O diário de pesquisa se apresenta como o “fora de texto”, aquilo que naturalizadamente deixamos de fora do nosso texto pronto e acabado, limpo e higienizado. Nessa proposta ética, estética e política nossos escritos do diário ganham potência e passam a integrar a escrita oficial. “A essa escrita quase obscena, violadora da ‘neutralidade’, chamei de ‘Fora do texto’ no sentido literal e etimológico do termo: aquilo que está fora da cena; fora da cena oficial da escritura” (LOURAU, 1993, p. 71).

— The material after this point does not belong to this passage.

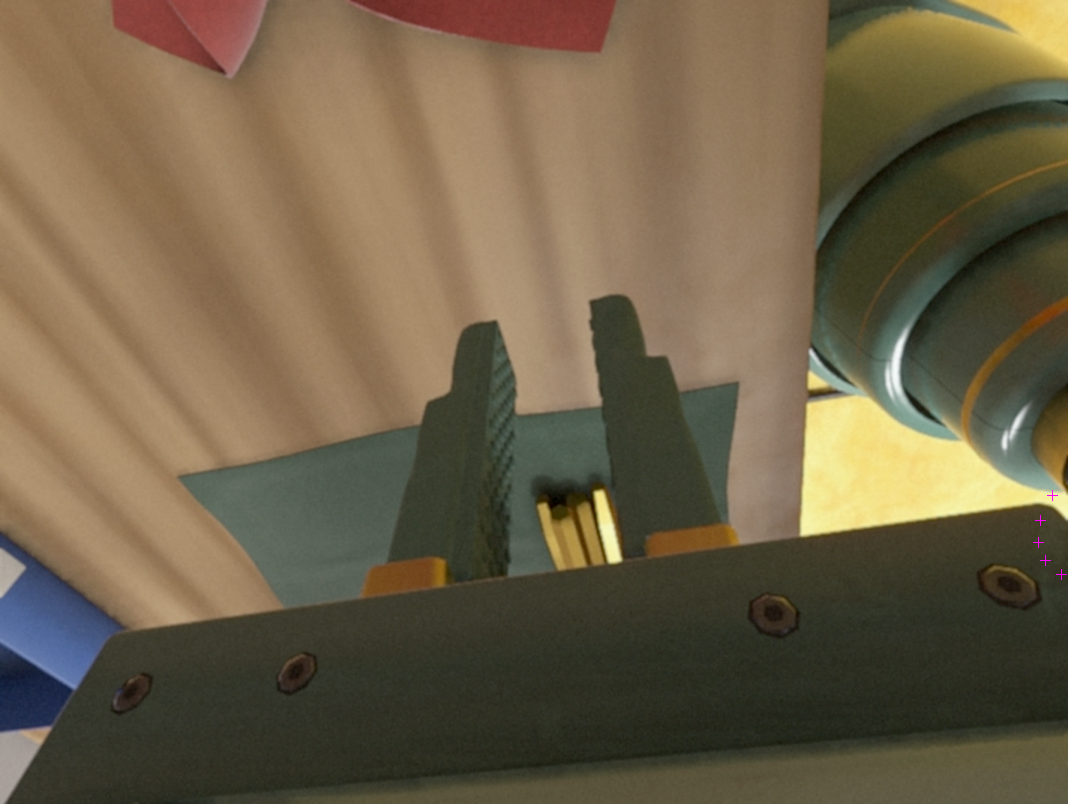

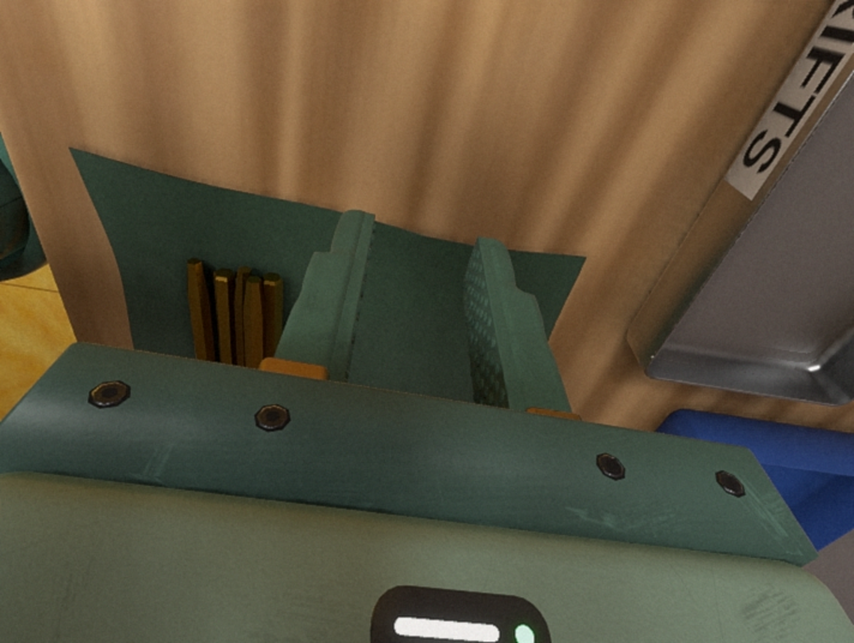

Hoje resolvi colocar linhas em todo o diário! Isso me faz lembrar que essa escrita é construída por fios. Por diferentes fios. Uma grande tessitura. Não tem meio, início ou fim. Tem linhas, fios, caminhos ...” (Fragmento do diário, 15 de Março de 2014).

É a partir desses fios que a dissertação vai sendo tecida. Uma forma de restituir, na linguagem escrita, inclusive na impossibilidade de constituir palavra, os caminhos percorridos, os encontros, os confrontos... Meu diário é composto não apenas por letras, mas por fotos, por sensações e pela vida, que não se captura na linearidade porque não se rende a ela.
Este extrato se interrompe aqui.